I have been really really really clear that I will not be yelled at. I think I picture Bob as a young boy and set really firm limits on bad talk. I have said in my most threatening school teacher voice " LISTEN! you better be REAL Nice to me because you NEED ME!!!! " That has worked in the past. Or "I can't hear you when you yell".. Or I turn my back and walk away. I think it is important to not let him abuse me. Usually back off is the best idea. Lots of space....I think the confusion is what sets my Bob off. Just gets too much input at once...Although the pill taking scenes and shower scenes are very tough and confusing.
Good luck. If this is new behavior for him then of course it is the illness...however...it is still bad behavior and walking away is the best first defense. Even though someone is confused and sick etc. They still need to control themselves. And that really is possible if you can be very consistently clear that you will not let yourself be abused.
Hi Jill, must admit, I am trying this approach, telling him extremely firmly, not to speak to me like that! Have stopped some of it, well some of the most offensive words have been changed. On the other hand, if he can't vent his angry and frustration to me, who can he? I would just prefer if I wasn't the whipping boy and he blamed at that damned thing that caused all this, PSP,!!!!!!!
Like there isn't enough difficulties with PSP they have to add these personality quirks! Mum was tactless at the best of times but now her manners and tact can sometimes be dreadful. Shes hissed a few times at me things like 'you're getting on my tits' and 'you need to buck up your ideas' and telling me my brother who rings once in a blue moon and rarely ever visits is the only one that cares about her (this was said as I was showering her!). It used to make me really cross, especially if I was tired or I'd been up and down all day like a blue assed fly tending to her constant impulsive needs. I admit to regretfully losing my patience quite often and berating some behaviours. But thankfully sometimes her rude comments are quite funny, especially when aimed at my dad (her ex of 25 years), and my dad and I can both laugh about it afterwards. You do have to try and remember they don't mean to hurt and they dont mean to snipe. Time out is a good idea I think, go elsewhere away from them and try and relax (and have a glass of wine!!!) then a bit later all is forgotten. biscuits help too I find ...
Do you know Kelly55,some of the things that my husband has hissed venomously at me has made me laugh out loud, because they were so bad and out of character......and that's why I know he doesn't mean any of it !

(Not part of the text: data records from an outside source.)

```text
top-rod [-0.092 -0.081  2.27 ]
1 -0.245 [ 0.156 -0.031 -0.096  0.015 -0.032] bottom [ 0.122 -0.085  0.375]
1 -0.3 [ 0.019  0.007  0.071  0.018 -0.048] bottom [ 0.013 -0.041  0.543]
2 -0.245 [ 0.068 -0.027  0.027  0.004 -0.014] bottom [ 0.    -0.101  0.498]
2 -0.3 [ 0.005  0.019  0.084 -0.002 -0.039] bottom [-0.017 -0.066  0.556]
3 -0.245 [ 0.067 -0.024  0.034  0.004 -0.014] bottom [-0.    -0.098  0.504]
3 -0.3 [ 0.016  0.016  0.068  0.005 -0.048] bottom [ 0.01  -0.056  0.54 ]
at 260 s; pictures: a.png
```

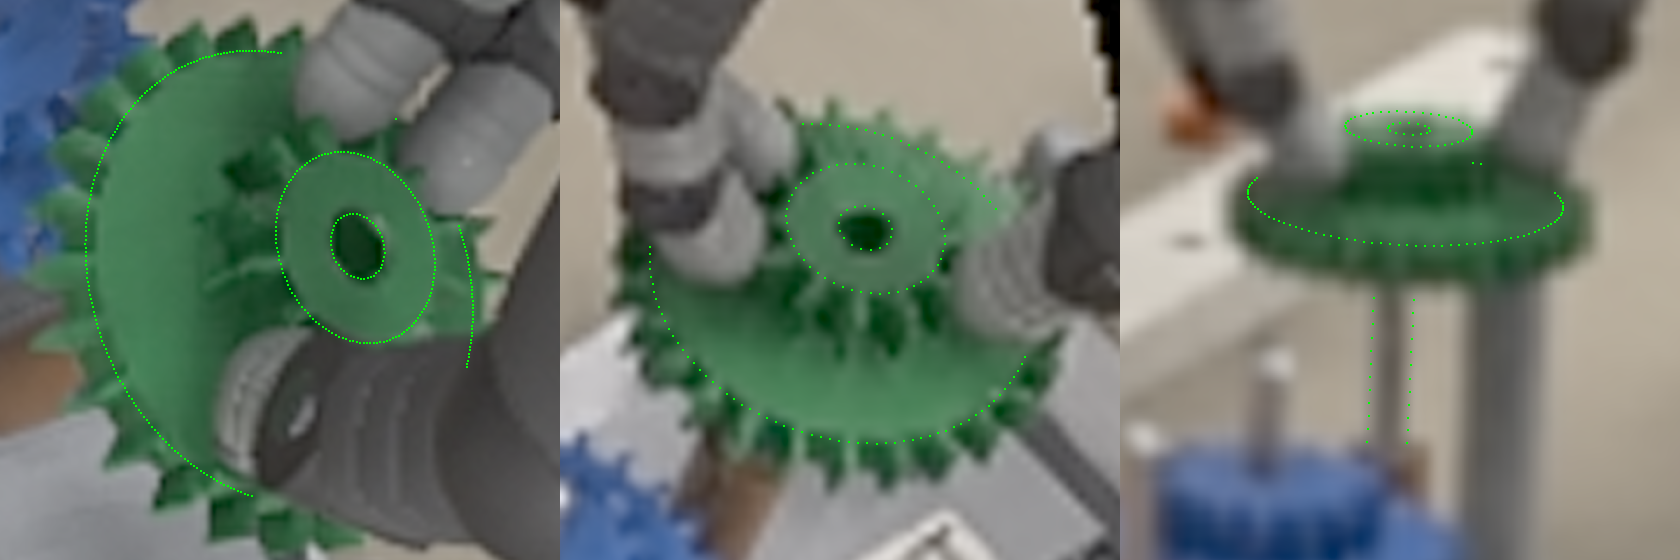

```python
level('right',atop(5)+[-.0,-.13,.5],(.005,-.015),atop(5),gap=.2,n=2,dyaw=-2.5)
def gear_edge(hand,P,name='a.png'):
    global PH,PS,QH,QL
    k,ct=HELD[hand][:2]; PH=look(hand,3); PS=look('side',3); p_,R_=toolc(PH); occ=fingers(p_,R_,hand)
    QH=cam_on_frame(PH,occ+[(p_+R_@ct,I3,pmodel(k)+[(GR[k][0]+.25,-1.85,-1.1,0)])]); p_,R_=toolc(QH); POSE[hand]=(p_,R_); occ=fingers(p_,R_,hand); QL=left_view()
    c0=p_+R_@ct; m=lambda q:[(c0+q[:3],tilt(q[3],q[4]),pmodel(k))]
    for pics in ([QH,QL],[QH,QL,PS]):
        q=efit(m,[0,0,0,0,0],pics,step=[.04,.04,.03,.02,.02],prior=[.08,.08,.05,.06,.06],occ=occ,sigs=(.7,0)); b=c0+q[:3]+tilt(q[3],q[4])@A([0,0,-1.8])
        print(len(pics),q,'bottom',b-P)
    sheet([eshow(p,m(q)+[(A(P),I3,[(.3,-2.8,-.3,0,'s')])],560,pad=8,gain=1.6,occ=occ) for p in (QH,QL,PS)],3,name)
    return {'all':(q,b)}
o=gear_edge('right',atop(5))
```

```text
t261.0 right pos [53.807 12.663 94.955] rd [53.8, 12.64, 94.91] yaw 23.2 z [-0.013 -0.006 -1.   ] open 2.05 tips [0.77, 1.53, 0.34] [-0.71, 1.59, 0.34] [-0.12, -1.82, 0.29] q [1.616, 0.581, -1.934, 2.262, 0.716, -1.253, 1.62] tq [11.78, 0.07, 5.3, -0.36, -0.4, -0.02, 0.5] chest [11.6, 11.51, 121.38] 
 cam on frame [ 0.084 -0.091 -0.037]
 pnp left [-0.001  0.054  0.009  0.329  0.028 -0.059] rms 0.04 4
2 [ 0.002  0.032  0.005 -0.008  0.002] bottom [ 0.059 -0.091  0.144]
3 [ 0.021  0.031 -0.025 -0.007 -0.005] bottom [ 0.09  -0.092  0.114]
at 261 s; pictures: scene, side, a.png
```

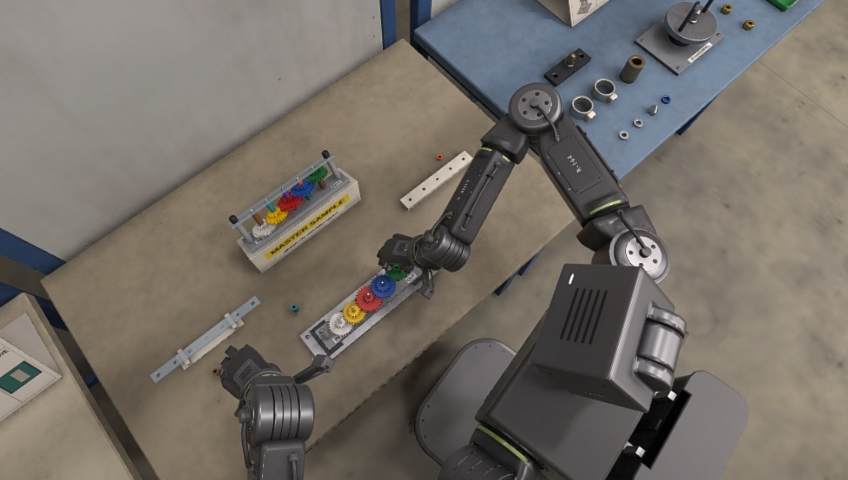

When we first found out that G had CBD, 2012, there were times when he too was angry and would scream at me. Not words mind you, just top of the lungs yells. Once I told that was enough. We spoke with the Dr. Next visit. He now takes clonapan. Which has stopped the yelling.
My husband has been on clonazapam and escitalopram almost since the beginning and t he dose has gone up and down depending on his mood.The latest tablet they have given him is a1/2 of a tiny blue tablet called aripiprazole I think this has helped. d x
Yes this has happened very hard to cope with and very hurtful to loved ones, I know it is nor ment but it still hurts. I try walking away and ignoring situations as replys only make life worse.